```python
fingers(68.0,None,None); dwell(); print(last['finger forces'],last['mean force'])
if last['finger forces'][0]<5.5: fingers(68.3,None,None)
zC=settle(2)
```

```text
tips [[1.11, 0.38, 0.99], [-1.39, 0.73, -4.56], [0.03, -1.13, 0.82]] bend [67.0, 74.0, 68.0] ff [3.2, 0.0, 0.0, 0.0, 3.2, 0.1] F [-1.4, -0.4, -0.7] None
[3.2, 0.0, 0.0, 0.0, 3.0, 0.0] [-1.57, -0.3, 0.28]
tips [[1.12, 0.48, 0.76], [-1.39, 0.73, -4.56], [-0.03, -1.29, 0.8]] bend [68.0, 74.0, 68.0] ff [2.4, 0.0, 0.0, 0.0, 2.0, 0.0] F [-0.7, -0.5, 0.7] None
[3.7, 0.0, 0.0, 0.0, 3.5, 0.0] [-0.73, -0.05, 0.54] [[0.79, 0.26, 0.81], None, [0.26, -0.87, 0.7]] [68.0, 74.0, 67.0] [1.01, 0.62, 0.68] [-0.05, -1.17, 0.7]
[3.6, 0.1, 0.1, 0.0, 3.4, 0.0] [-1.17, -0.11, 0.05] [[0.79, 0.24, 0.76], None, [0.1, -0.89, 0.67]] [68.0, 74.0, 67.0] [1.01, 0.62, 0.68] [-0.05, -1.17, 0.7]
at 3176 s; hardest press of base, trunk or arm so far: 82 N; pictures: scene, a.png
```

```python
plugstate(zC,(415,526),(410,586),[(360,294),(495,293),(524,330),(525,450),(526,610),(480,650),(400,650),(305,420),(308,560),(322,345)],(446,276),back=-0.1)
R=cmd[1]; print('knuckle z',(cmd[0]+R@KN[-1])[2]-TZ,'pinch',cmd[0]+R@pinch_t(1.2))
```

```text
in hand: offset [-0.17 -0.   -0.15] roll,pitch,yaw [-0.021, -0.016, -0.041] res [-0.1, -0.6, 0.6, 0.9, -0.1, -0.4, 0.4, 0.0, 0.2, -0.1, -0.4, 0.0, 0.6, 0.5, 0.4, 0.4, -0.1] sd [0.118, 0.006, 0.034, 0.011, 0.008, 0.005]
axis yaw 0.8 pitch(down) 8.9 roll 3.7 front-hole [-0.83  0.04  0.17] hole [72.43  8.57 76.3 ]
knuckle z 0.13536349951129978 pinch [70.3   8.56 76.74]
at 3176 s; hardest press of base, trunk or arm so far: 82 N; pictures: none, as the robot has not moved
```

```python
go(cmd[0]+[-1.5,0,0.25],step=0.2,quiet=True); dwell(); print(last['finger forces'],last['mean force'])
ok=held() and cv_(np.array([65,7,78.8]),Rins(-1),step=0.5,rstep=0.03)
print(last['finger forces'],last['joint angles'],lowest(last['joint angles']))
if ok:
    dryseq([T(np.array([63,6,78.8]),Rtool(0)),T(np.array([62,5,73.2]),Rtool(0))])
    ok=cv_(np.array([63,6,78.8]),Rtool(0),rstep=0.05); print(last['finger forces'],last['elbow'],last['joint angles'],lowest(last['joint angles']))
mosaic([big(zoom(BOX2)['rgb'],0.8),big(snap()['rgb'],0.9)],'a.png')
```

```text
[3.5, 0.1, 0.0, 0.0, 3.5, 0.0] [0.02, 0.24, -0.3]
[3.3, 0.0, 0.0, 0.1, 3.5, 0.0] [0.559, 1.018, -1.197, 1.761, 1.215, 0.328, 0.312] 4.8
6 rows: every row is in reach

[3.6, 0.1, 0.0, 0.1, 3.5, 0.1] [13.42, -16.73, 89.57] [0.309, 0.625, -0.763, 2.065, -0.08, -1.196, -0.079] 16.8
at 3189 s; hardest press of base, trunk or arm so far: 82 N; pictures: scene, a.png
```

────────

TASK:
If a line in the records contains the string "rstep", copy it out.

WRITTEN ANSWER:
ok=held() and cv_(np.array([65,7,78.8]),Rins(-1),step=0.5,rstep=0.03)
    ok=cv_(np.array([63,6,78.8]),Rtool(0),rstep=0.05); print(last['finger forces'],last['elbow'],last['joint angles'],lowest(last['joint angles']))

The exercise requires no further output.